Monday, June 28, 2010

BP and Foreign Oil

In light of the last two months of coverage of the BP oil spill, I have decided to bring into the spotlight some misconceptions about BP and foreign oil. I have heard several comments on TV and read several comments in the paper about the BP disaster. Mainly, the comments revolve around how we should tap our own oil in order to break free from our dependence on foreign oil. It is true that we need to break free from our dependence on foreign oil, but many of us believe that tapping our oil is the answer. First, our oil is being tapped as we all saw with BP drilling in the Gulf of Mexico. Second, corporations are in business to maximize revenues. US oil is being harvested and sold to highest bidder. Much of our oil is being sold abroad. The corporations have a duty to the shareholders to increase the value of their shares, so selling American oil to Americans is not always in the best interest of shareholders.

The way to get off of foreign dependency on oil is to get off oil and find an alternative fuel. If that is not accomplished, then we will continue to depend on foreign countries (as well as foreign and domestic) companies to provide it. I'm not a fan of government control, but the only way to utilize American oil is to create a government owned company that drills and harvests the oil.

As far as BP goes, the amount of money it is going to cost to clean up the spill varies greatly depending on a number of factors. Regardless, the financial hit the company will take and the subsequent destruction of their share price makes BP an attractive take over target. The company does have a large cash hoard, but a huge amount of that is tied up to settle lawsuits filed by residents affected by the spill. If you have BP stock, hold it. If you do not, then refrain from buying until more reliable information about the cost to fix this mess. However, even if BP can come out of this still intact, the damage to the company's reputation may be too much to overcome.

Thursday, June 24, 2010

Adjusting To The New Market Rhythm!

Since the market has appeared to stablize (somewhat), how can we capitalize on that? Well, if your only investment vehicle deals with mutual funds, bond funds, etc., the best thing you can do in the short term is to put your contributions into a stable value fund and wait for the housing market to take another turn for the worst, interest rates to increase and the market (as a whole) to react accordingly (meaning to drop). Once this happens, you can gradually redistribute the contributions from the stable value fund to other funds offered by your deferred compensation plan.

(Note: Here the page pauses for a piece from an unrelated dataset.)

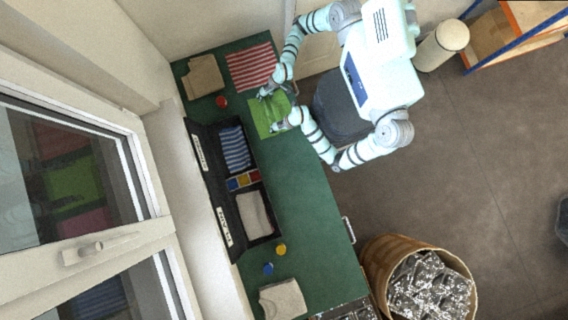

Basically, it is a manual rebalancing of your proceeds. However, it is also a form of market timing, which is carries more risk. In order to mitigate the risk and keep you from reallocating too soon or too late, you should set some rules. An example of rule setting is saying I want to have about 30% large cap, 30% bonds, 30% stable value and 10% international (a.k.a global, foreign). If you set rules, you more closely fit the rebalancing type of strategy rather than market timer. Depending on the vendor servicing your deferred compenstation, you can set it up to periodically rebalance automatically. This will completely eliminate the need to do it manually and you will avoid trying to time the market. Just a reminder, when the interest rates are hiked up, the bond fund prices will go down and will offer up a buying opportunity.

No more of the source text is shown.